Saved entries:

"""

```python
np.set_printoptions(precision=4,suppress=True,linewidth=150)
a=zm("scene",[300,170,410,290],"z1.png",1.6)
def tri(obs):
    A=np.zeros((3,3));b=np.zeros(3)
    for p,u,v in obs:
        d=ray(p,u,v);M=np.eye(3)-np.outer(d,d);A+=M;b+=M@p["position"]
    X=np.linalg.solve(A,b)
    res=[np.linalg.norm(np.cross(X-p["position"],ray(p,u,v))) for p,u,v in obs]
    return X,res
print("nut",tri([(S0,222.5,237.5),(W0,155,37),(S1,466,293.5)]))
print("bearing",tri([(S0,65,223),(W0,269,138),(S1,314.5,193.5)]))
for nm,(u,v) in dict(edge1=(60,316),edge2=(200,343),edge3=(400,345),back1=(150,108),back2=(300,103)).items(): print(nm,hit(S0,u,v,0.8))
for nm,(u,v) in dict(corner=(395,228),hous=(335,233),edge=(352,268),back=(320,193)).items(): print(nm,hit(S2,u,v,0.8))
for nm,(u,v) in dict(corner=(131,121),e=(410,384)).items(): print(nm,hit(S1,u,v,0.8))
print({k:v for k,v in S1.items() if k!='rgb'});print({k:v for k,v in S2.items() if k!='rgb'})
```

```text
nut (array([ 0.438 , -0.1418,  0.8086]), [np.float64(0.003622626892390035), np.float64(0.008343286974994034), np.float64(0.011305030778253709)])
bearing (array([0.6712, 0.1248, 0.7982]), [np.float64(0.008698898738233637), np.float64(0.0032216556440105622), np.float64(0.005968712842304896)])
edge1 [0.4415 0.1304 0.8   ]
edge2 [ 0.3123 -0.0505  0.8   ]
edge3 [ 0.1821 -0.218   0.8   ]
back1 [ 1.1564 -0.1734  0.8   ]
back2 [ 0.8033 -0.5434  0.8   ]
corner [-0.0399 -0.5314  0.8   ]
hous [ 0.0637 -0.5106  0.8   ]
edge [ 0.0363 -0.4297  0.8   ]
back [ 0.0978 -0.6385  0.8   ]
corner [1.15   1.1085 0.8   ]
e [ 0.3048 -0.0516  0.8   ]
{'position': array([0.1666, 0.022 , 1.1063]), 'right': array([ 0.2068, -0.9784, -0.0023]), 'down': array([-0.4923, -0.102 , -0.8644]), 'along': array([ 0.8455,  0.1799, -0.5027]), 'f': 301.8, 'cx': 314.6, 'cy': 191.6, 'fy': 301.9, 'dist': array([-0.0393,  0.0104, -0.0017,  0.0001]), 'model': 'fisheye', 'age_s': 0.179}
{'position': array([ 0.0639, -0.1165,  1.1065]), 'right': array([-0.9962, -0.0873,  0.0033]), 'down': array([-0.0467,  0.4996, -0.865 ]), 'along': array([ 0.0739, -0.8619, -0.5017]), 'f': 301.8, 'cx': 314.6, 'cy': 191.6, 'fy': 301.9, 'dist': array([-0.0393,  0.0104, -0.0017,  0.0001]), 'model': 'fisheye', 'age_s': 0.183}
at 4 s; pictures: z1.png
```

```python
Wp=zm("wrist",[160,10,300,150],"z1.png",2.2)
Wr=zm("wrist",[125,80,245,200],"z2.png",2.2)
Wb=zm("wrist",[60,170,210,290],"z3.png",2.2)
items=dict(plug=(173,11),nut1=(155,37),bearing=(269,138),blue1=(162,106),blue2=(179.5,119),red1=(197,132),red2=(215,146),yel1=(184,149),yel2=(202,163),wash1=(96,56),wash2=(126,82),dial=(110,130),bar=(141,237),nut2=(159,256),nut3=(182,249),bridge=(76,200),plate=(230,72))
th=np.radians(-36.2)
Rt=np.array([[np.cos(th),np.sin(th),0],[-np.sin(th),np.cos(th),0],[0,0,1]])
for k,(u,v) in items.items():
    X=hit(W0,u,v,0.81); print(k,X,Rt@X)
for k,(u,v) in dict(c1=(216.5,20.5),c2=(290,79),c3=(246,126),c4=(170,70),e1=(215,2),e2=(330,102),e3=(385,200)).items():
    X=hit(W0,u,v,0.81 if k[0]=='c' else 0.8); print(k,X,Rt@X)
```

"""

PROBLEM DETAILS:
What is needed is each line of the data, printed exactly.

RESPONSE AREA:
```python
np.set_printoptions(precision=4,suppress=True,linewidth=150)
a=zm("scene",[300,170,410,290],"z1.png",1.6)
def tri(obs):
    A=np.zeros((3,3));b=np.zeros(3)
    for p,u,v in obs:
        d=ray(p,u,v);M=np.eye(3)-np.outer(d,d);A+=M;b+=M@p["position"]
    X=np.linalg.solve(A,b)
    res=[np.linalg.norm(np.cross(X-p["position"],ray(p,u,v))) for p,u,v in obs]
    return X,res
print("nut",tri([(S0,222.5,237.5),(W0,155,37),(S1,466,293.5)]))
print("bearing",tri([(S0,65,223),(W0,269,138),(S1,314.5,193.5)]))
for nm,(u,v) in dict(edge1=(60,316),edge2=(200,343),edge3=(400,345),back1=(150,108),back2=(300,103)).items(): print(nm,hit(S0,u,v,0.8))
for nm,(u,v) in dict(corner=(395,228),hous=(335,233),edge=(352,268),back=(320,193)).items(): print(nm,hit(S2,u,v,0.8))
for nm,(u,v) in dict(corner=(131,121),e=(410,384)).items(): print(nm,hit(S1,u,v,0.8))
print({k:v for k,v in S1.items() if k!='rgb'});print({k:v for k,v in S2.items() if k!='rgb'})
```

```text
nut (array([ 0.438 , -0.1418,  0.8086]), [np.float64(0.003622626892390035), np.float64(0.008343286974994034), np.float64(0.011305030778253709)])
bearing (array([0.6712, 0.1248, 0.7982]), [np.float64(0.008698898738233637), np.float64(0.0032216556440105622), np.float64(0.005968712842304896)])
edge1 [0.4415 0.1304 0.8   ]
edge2 [ 0.3123 -0.0505  0.8   ]
edge3 [ 0.1821 -0.218   0.8   ]
back1 [ 1.1564 -0.1734  0.8   ]
back2 [ 0.8033 -0.5434  0.8   ]
corner [-0.0399 -0.5314  0.8   ]
hous [ 0.0637 -0.5106  0.8   ]
edge [ 0.0363 -0.4297  0.8   ]
back [ 0.0978 -0.6385  0.8   ]
corner [1.15   1.1085 0.8   ]
e [ 0.3048 -0.0516  0.8   ]
{'position': array([0.1666, 0.022 , 1.1063]), 'right': array([ 0.2068, -0.9784, -0.0023]), 'down': array([-0.4923, -0.102 , -0.8644]), 'along': array([ 0.8455,  0.1799, -0.5027]), 'f': 301.8, 'cx': 314.6, 'cy': 191.6, 'fy': 301.9, 'dist': array([-0.0393,  0.0104, -0.0017,  0.0001]), 'model': 'fisheye', 'age_s': 0.179}
{'position': array([ 0.0639, -0.1165,  1.1065]), 'right': array([-0.9962, -0.0873,  0.0033]), 'down': array([-0.0467,  0.4996, -0.865 ]), 'along': array([ 0.0739, -0.8619, -0.5017]), 'f': 301.8, 'cx': 314.6, 'cy': 191.6, 'fy': 301.9, 'dist': array([-0.0393,  0.0104, -0.0017,  0.0001]), 'model': 'fisheye', 'age_s': 0.183}
at 4 s; pictures: z1.png
```

```python
Wp=zm("wrist",[160,10,300,150],"z1.png",2.2)
Wr=zm("wrist",[125,80,245,200],"z2.png",2.2)
Wb=zm("wrist",[60,170,210,290],"z3.png",2.2)
items=dict(plug=(173,11),nut1=(155,37),bearing=(269,138),blue1=(162,106),blue2=(179.5,119),red1=(197,132),red2=(215,146),yel1=(184,149),yel2=(202,163),wash1=(96,56),wash2=(126,82),dial=(110,130),bar=(141,237),nut2=(159,256),nut3=(182,249),bridge=(76,200),plate=(230,72))
th=np.radians(-36.2)
Rt=np.array([[np.cos(th),np.sin(th),0],[-np.sin(th),np.cos(th),0],[0,0,1]])
for k,(u,v) in items.items():
    X=hit(W0,u,v,0.81); print(k,X,Rt@X)
for k,(u,v) in dict(c1=(216.5,20.5),c2=(290,79),c3=(246,126),c4=(170,70),e1=(215,2),e2=(330,102),e3=(385,200)).items():
    X=hit(W0,u,v,0.81 if k[0]=='c' else 0.8); print(k,X,Rt@X)
```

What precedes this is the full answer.